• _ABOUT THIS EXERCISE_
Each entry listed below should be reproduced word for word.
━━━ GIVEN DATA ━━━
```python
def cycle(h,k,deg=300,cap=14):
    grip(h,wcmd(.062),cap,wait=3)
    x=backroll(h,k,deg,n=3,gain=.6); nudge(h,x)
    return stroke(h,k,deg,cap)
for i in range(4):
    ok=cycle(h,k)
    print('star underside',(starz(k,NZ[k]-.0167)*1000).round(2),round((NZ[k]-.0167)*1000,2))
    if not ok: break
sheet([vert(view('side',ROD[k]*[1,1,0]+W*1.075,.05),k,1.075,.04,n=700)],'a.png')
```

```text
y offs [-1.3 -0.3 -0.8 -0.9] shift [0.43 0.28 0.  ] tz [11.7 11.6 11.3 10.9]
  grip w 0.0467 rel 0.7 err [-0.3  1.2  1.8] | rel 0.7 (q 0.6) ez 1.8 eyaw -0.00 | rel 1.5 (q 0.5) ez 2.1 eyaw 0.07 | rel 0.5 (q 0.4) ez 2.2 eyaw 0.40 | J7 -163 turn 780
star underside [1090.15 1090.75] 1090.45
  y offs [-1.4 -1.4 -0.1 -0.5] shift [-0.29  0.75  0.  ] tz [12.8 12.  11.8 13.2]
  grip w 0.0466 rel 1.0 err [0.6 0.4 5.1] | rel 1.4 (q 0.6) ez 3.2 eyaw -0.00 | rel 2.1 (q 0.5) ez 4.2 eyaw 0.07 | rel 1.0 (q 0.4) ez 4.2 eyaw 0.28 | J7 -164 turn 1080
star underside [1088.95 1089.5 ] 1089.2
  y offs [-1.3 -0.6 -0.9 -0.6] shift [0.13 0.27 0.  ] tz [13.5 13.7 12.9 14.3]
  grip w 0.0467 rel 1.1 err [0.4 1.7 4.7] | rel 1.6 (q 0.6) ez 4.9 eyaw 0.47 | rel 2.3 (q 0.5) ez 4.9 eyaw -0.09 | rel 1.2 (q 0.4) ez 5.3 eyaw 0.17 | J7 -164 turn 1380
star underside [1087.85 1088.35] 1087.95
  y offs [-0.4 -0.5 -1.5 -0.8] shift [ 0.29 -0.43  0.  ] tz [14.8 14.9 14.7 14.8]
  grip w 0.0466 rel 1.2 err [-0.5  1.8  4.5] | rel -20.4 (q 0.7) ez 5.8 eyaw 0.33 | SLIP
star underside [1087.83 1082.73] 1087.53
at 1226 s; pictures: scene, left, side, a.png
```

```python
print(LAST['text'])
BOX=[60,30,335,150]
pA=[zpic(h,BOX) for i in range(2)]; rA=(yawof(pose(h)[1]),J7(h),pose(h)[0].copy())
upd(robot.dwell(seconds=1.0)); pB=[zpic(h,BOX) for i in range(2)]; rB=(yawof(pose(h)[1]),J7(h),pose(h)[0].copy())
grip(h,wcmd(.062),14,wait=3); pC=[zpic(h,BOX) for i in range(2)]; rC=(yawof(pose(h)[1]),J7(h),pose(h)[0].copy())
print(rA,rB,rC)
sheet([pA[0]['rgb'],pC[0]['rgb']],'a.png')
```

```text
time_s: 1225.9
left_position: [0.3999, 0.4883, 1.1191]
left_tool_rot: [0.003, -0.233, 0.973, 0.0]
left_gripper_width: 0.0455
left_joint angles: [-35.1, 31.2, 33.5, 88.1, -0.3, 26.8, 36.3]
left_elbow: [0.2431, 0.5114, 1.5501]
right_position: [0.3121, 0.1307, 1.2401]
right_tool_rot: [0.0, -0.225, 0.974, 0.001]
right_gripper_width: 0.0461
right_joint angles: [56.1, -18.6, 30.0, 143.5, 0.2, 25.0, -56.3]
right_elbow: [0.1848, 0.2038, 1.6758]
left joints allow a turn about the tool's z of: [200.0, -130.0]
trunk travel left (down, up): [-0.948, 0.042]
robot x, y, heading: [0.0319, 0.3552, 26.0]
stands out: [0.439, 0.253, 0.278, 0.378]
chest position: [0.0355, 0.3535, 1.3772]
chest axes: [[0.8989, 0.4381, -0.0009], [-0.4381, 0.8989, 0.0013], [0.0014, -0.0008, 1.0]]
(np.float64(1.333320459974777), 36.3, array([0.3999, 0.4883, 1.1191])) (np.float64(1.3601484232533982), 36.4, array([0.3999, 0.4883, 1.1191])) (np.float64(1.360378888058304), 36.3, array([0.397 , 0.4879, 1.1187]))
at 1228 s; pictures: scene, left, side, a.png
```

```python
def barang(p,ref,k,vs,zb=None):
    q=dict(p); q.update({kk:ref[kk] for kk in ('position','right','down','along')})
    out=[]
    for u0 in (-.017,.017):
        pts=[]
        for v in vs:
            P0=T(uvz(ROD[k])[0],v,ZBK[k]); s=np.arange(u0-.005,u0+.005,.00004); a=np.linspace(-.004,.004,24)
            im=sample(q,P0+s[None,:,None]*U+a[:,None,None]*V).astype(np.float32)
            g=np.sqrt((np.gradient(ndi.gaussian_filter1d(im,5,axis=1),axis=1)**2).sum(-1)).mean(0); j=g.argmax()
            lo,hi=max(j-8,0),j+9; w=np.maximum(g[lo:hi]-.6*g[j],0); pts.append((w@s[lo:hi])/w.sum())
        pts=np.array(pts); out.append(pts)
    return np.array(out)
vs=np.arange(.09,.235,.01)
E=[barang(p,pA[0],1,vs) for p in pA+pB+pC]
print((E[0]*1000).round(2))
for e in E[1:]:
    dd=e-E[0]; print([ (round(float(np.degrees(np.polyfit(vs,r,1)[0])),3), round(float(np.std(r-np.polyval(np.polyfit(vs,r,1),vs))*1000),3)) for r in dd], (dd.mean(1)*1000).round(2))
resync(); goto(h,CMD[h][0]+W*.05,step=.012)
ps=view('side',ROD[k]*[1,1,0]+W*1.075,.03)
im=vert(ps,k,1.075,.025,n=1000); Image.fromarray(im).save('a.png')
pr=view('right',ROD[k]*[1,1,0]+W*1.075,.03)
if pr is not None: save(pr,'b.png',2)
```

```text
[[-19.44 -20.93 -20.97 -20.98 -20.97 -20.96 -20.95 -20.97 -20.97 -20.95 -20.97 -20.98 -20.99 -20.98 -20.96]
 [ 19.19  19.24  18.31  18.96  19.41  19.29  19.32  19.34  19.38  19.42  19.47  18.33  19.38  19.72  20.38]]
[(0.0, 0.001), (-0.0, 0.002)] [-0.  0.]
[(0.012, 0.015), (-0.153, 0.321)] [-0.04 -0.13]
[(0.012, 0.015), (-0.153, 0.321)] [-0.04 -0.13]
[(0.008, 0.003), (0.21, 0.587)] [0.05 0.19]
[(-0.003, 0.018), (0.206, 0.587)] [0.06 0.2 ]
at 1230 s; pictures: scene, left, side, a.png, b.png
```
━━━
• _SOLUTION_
```python
def cycle(h,k,deg=300,cap=14):
    grip(h,wcmd(.062),cap,wait=3)
    x=backroll(h,k,deg,n=3,gain=.6); nudge(h,x)
    return stroke(h,k,deg,cap)
for i in range(4):
    ok=cycle(h,k)
    print('star underside',(starz(k,NZ[k]-.0167)*1000).round(2),round((NZ[k]-.0167)*1000,2))
    if not ok: break
sheet([vert(view('side',ROD[k]*[1,1,0]+W*1.075,.05),k,1.075,.04,n=700)],'a.png')
```

```text
y offs [-1.3 -0.3 -0.8 -0.9] shift [0.43 0.28 0.  ] tz [11.7 11.6 11.3 10.9]
  grip w 0.0467 rel 0.7 err [-0.3  1.2  1.8] | rel 0.7 (q 0.6) ez 1.8 eyaw -0.00 | rel 1.5 (q 0.5) ez 2.1 eyaw 0.07 | rel 0.5 (q 0.4) ez 2.2 eyaw 0.40 | J7 -163 turn 780
star underside [1090.15 1090.75] 1090.45
  y offs [-1.4 -1.4 -0.1 -0.5] shift [-0.29  0.75  0.  ] tz [12.8 12.  11.8 13.2]
  grip w 0.0466 rel 1.0 err [0.6 0.4 5.1] | rel 1.4 (q 0.6) ez 3.2 eyaw -0.00 | rel 2.1 (q 0.5) ez 4.2 eyaw 0.07 | rel 1.0 (q 0.4) ez 4.2 eyaw 0.28 | J7 -164 turn 1080
star underside [1088.95 1089.5 ] 1089.2
  y offs [-1.3 -0.6 -0.9 -0.6] shift [0.13 0.27 0.  ] tz [13.5 13.7 12.9 14.3]
  grip w 0.0467 rel 1.1 err [0.4 1.7 4.7] | rel 1.6 (q 0.6) ez 4.9 eyaw 0.47 | rel 2.3 (q 0.5) ez 4.9 eyaw -0.09 | rel 1.2 (q 0.4) ez 5.3 eyaw 0.17 | J7 -164 turn 1380
star underside [1087.85 1088.35] 1087.95
  y offs [-0.4 -0.5 -1.5 -0.8] shift [ 0.29 -0.43  0.  ] tz [14.8 14.9 14.7 14.8]
  grip w 0.0466 rel 1.2 err [-0.5  1.8  4.5] | rel -20.4 (q 0.7) ez 5.8 eyaw 0.33 | SLIP
star underside [1087.83 1082.73] 1087.53
at 1226 s; pictures: scene, left, side, a.png
```

```python
print(LAST['text'])
BOX=[60,30,335,150]
pA=[zpic(h,BOX) for i in range(2)]; rA=(yawof(pose(h)[1]),J7(h),pose(h)[0].copy())
upd(robot.dwell(seconds=1.0)); pB=[zpic(h,BOX) for i in range(2)]; rB=(yawof(pose(h)[1]),J7(h),pose(h)[0].copy())
grip(h,wcmd(.062),14,wait=3); pC=[zpic(h,BOX) for i in range(2)]; rC=(yawof(pose(h)[1]),J7(h),pose(h)[0].copy())
print(rA,rB,rC)
sheet([pA[0]['rgb'],pC[0]['rgb']],'a.png')
```

```text
time_s: 1225.9
left_position: [0.3999, 0.4883, 1.1191]
left_tool_rot: [0.003, -0.233, 0.973, 0.0]
left_gripper_width: 0.0455
left_joint angles: [-35.1, 31.2, 33.5, 88.1, -0.3, 26.8, 36.3]
left_elbow: [0.2431, 0.5114, 1.5501]
right_position: [0.3121, 0.1307, 1.2401]
right_tool_rot: [0.0, -0.225, 0.974, 0.001]
right_gripper_width: 0.0461
right_joint angles: [56.1, -18.6, 30.0, 143.5, 0.2, 25.0, -56.3]
right_elbow: [0.1848, 0.2038, 1.6758]
left joints allow a turn about the tool's z of: [200.0, -130.0]
trunk travel left (down, up): [-0.948, 0.042]
robot x, y, heading: [0.0319, 0.3552, 26.0]
stands out: [0.439, 0.253, 0.278, 0.378]
chest position: [0.0355, 0.3535, 1.3772]
chest axes: [[0.8989, 0.4381, -0.0009], [-0.4381, 0.8989, 0.0013], [0.0014, -0.0008, 1.0]]
(np.float64(1.333320459974777), 36.3, array([0.3999, 0.4883, 1.1191])) (np.float64(1.3601484232533982), 36.4, array([0.3999, 0.4883, 1.1191])) (np.float64(1.360378888058304), 36.3, array([0.397 , 0.4879, 1.1187]))
at 1228 s; pictures: scene, left, side, a.png
```

```python
def barang(p,ref,k,vs,zb=None):
    q=dict(p); q.update({kk:ref[kk] for kk in ('position','right','down','along')})
    out=[]
    for u0 in (-.017,.017):
        pts=[]
        for v in vs:
            P0=T(uvz(ROD[k])[0],v,ZBK[k]); s=np.arange(u0-.005,u0+.005,.00004); a=np.linspace(-.004,.004,24)
            im=sample(q,P0+s[None,:,None]*U+a[:,None,None]*V).astype(np.float32)
            g=np.sqrt((np.gradient(ndi.gaussian_filter1d(im,5,axis=1),axis=1)**2).sum(-1)).mean(0); j=g.argmax()
            lo,hi=max(j-8,0),j+9; w=np.maximum(g[lo:hi]-.6*g[j],0); pts.append((w@s[lo:hi])/w.sum())
        pts=np.array(pts); out.append(pts)
    return np.array(out)
vs=np.arange(.09,.235,.01)
E=[barang(p,pA[0],1,vs) for p in pA+pB+pC]
print((E[0]*1000).round(2))
for e in E[1:]:
    dd=e-E[0]; print([ (round(float(np.degrees(np.polyfit(vs,r,1)[0])),3), round(float(np.std(r-np.polyval(np.polyfit(vs,r,1),vs))*1000),3)) for r in dd], (dd.mean(1)*1000).round(2))
resync(); goto(h,CMD[h][0]+W*.05,step=.012)
ps=view('side',ROD[k]*[1,1,0]+W*1.075,.03)
im=vert(ps,k,1.075,.025,n=1000); Image.fromarray(im).save('a.png')
pr=view('right',ROD[k]*[1,1,0]+W*1.075,.03)
if pr is not None: save(pr,'b.png',2)
```

```text
[[-19.44 -20.93 -20.97 -20.98 -20.97 -20.96 -20.95 -20.97 -20.97 -20.95 -20.97 -20.98 -20.99 -20.98 -20.96]
 [ 19.19  19.24  18.31  18.96  19.41  19.29  19.32  19.34  19.38  19.42  19.47  18.33  19.38  19.72  20.38]]
[(0.0, 0.001), (-0.0, 0.002)] [-0.  0.]
[(0.012, 0.015), (-0.153, 0.321)] [-0.04 -0.13]
[(0.012, 0.015), (-0.153, 0.321)] [-0.04 -0.13]
[(0.008, 0.003), (0.21, 0.587)] [0.05 0.19]
[(-0.003, 0.018), (0.206, 0.587)] [0.06 0.2 ]
at 1230 s; pictures: scene, left, side, a.png, b.png
```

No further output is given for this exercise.